優れた商品を売ろうとも、買う人間がいなくなれば奴らであれ困るだろう。
だからこそ、リスクとリターンが見合わない事をするとは考えにくい。
……それに、奴らは国でも軍でも無い……ただの技術屋あがりで、ビジネスマンだ。
利益があったり好奇心を刺激する事でも無い限りはただの一般人を監視する事も無い。
まぁ俺たちのような傭兵の情報は持っていたが。
それは情報屋を雇うなりして調べただけだろう。
常日頃から監視している訳じゃない……それに、視線や気配も感じないしな。
これでも元軍人だ。
嫌な視線にも、殺意にも敏感な方であり。
もしも、誰かが何かをしようとしていたり此方を見ているのであればすぐに分かる。
それほどまでに、俺は仲間の中でも気配察知に優れていた自覚がある。
「……ありがとう。
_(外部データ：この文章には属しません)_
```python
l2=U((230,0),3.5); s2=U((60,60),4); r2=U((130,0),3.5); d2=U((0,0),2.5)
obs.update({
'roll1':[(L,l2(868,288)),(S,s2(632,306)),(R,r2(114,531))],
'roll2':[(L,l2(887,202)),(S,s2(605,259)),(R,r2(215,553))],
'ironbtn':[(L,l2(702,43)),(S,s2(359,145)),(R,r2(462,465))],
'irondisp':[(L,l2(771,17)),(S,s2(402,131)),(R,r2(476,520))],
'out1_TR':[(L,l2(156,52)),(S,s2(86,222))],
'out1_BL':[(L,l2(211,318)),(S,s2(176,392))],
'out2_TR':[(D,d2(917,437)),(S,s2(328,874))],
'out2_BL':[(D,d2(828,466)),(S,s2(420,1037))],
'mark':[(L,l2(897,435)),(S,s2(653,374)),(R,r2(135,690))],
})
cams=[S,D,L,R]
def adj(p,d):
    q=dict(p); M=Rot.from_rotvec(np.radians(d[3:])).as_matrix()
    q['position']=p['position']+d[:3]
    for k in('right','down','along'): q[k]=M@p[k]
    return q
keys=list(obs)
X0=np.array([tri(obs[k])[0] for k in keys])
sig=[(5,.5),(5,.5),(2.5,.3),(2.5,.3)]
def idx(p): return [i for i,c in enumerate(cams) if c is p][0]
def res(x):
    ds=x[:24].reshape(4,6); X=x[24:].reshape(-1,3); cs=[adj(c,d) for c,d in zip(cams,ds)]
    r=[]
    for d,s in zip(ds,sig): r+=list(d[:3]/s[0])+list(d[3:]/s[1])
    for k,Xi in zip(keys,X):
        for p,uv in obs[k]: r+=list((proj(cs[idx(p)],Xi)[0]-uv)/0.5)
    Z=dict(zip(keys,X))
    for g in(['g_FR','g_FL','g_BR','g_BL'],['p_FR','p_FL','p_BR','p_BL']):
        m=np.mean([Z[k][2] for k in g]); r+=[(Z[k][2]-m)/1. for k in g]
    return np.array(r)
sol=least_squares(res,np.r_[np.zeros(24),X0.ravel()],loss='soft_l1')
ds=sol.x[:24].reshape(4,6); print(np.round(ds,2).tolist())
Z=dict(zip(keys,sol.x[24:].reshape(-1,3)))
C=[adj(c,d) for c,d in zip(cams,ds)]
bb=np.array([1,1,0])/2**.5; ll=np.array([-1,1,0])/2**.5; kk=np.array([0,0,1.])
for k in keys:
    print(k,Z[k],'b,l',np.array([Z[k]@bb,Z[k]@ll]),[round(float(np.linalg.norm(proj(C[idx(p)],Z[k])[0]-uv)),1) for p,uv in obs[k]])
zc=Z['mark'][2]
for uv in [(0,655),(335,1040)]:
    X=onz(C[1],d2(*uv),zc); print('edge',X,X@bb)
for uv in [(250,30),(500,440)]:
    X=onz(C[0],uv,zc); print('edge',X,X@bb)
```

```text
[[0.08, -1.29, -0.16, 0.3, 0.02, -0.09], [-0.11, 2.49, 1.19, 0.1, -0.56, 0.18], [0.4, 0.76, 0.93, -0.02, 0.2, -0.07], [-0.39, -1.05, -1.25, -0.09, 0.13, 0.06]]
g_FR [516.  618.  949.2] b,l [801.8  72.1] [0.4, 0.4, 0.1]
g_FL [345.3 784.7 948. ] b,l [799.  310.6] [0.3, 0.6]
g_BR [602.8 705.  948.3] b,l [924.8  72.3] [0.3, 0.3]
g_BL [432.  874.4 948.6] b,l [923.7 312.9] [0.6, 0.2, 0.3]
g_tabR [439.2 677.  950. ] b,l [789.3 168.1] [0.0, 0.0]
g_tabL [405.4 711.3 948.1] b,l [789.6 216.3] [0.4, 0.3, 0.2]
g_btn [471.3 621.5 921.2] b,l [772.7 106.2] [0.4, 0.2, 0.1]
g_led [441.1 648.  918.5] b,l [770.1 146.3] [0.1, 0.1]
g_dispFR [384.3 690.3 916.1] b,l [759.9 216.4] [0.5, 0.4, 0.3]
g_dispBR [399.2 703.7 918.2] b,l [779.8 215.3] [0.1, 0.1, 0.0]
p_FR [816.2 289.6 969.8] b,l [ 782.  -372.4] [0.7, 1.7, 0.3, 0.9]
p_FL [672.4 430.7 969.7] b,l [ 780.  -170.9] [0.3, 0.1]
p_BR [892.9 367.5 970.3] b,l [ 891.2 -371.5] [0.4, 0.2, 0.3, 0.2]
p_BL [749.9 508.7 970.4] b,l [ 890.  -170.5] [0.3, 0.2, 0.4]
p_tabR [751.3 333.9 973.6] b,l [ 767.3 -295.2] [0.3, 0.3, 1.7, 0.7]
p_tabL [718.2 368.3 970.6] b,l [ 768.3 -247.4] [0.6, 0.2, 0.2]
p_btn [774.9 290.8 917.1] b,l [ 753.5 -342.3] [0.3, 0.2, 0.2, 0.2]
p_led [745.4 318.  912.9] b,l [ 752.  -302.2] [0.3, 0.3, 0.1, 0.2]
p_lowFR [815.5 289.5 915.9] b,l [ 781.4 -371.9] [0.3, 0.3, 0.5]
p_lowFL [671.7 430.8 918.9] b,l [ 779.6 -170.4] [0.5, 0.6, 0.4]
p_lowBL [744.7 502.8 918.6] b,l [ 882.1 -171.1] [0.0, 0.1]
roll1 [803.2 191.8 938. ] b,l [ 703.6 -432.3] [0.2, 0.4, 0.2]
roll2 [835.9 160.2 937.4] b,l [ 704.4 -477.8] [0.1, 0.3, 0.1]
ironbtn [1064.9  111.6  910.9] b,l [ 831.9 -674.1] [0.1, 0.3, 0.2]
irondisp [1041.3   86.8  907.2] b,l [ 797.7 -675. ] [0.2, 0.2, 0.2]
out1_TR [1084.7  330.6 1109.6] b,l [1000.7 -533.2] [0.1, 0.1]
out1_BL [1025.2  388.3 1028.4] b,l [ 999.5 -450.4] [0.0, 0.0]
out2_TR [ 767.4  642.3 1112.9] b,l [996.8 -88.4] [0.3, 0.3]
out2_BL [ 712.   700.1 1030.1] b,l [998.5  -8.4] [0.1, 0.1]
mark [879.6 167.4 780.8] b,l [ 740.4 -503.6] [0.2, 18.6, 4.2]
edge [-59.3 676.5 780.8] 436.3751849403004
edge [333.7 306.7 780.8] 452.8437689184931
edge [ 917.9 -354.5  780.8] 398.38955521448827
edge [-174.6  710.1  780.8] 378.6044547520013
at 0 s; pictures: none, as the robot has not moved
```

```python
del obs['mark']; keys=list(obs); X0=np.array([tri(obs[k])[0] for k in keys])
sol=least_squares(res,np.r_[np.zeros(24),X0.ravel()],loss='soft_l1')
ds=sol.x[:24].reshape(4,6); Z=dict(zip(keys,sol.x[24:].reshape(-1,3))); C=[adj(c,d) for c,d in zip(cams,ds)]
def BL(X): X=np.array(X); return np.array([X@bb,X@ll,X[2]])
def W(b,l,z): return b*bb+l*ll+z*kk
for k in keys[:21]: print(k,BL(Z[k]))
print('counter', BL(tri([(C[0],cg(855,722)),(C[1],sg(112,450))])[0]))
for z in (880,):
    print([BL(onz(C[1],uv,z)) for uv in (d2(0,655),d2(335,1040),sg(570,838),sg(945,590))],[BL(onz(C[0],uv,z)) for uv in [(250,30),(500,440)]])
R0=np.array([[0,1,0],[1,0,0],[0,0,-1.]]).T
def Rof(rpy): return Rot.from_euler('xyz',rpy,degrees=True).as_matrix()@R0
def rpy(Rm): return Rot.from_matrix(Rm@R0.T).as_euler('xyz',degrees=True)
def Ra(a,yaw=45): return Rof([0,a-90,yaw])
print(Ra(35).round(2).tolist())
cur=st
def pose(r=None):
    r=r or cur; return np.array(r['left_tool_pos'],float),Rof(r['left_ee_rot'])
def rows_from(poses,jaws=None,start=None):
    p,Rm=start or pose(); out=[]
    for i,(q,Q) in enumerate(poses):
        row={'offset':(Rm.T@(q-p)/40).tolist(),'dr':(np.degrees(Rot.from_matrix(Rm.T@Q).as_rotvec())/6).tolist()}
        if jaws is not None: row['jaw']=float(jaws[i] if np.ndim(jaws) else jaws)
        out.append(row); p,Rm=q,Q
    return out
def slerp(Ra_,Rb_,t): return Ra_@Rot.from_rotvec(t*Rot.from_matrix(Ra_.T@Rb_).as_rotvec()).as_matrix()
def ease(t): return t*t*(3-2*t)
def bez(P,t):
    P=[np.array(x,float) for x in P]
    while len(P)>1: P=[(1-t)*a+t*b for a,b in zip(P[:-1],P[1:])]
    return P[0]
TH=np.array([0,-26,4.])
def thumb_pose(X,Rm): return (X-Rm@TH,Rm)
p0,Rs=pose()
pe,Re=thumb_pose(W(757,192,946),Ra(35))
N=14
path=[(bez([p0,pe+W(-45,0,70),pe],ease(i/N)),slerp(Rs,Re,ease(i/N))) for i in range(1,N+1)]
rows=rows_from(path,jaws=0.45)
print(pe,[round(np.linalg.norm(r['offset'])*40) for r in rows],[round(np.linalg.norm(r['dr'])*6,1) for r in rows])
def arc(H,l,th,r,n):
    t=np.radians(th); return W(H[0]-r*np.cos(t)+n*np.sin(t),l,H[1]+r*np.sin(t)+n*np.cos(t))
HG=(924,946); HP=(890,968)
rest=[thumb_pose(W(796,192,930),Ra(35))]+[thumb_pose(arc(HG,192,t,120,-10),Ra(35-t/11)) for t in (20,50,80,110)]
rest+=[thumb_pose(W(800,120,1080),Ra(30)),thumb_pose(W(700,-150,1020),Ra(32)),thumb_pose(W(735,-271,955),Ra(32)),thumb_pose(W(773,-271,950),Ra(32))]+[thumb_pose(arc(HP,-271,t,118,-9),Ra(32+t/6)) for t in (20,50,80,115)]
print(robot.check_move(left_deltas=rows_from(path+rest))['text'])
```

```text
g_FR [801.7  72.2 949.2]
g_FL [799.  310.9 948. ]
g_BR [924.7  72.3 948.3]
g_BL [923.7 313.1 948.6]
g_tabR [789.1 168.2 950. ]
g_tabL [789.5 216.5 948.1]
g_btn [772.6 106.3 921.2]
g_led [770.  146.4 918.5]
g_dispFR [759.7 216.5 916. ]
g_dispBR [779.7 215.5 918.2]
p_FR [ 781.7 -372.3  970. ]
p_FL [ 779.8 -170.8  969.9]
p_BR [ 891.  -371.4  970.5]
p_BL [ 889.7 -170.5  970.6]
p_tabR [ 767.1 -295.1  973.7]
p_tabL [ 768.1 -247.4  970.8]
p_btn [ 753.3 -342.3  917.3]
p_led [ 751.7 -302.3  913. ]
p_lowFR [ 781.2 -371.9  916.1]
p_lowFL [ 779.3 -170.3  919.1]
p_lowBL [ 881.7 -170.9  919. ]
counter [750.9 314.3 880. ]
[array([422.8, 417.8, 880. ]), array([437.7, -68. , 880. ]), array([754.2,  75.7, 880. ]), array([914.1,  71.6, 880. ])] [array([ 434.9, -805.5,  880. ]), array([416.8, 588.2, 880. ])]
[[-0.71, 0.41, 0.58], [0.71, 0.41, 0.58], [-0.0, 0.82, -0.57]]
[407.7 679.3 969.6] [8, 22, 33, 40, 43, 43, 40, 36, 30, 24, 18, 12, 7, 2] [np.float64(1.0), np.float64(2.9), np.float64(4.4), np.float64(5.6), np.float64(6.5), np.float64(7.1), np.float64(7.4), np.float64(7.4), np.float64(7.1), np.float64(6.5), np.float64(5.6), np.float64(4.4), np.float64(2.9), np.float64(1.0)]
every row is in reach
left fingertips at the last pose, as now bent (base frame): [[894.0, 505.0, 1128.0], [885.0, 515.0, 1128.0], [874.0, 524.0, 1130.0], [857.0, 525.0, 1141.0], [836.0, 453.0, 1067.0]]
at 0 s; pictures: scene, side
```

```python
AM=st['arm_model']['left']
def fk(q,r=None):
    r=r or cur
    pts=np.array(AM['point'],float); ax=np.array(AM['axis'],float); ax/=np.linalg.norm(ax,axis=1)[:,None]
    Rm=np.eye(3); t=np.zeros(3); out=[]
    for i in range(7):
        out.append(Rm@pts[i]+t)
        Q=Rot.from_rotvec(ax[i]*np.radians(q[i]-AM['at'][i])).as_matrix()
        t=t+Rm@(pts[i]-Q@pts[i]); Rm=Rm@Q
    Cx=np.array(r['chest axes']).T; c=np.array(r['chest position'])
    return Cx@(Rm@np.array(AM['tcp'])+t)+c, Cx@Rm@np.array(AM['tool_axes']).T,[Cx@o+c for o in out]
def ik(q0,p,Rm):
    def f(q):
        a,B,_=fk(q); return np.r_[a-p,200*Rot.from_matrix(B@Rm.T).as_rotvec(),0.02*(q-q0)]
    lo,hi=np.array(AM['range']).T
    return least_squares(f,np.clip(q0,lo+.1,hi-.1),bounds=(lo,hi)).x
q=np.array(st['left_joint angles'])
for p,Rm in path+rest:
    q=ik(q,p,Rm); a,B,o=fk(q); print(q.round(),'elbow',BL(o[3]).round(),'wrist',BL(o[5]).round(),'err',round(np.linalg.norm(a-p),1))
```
お礼と言ってはあれだが……この酒はお前にやる」
「ん? あぁそうか。悪いな……改めて俺は傭兵グループ・ゲッコウのテッドだ……まぁほとんど潰れかけだがな」
「俺はナナシ……暫くは、この街に厄介になると思う。迷惑を掛けるかもしてないが、よろしく頼むよ。先輩」
「……へ、先輩か……悪くねぇ……まぁ何かあれば此処か。三十二番倉庫に来てくれや。俺はそこに機体を置いてるからよ」
「分かった……マスター、代金はこれで足りるか?」
俺は財布を取り出して紙幣を出す。
マスターは紙幣を受け取ってから、そそくさとレジを打つ。
そうして、おつりとして小銭を渡してきた。
「また是非、いらしてください。うちの店はお酒以外にも自信があります。おすすめはミートパイですよ」
「分かった。また来るよ……ぅ!」
席から立ち上がって去ろうとしたが。
まだ酔いが残っていて足元がふらついた。
いや、こんな短時間で酒が抜ける訳も無い。
たった一杯だけでこの様だとヴァンたちに知られれば笑われるかもしれないが……有力な情報は手に入れた。
この情報を持ち帰って、ヴァンたちに報告する。
そして、ジョンの依頼を達成すれば……辿りつけるかもしれない。
俺はふらつきながらも、倉庫を目指して歩いていく。
扉を開けて外に出れば太陽が眩しく感じて。
思わず目を細めながらも、倉庫を目指して再び歩き始めた。
「……ぅぅ!」
必死になって口を押える。
テッドの前では我慢していたが……吐きそうだ。
二日酔いなんて経験したことは無かったが……こういう感じか。
嫌な経験であり、笑い話にもならない。
また一つ想い出が増えたが。
この想い出だけは、あまり記憶に残したいとは思えなかった。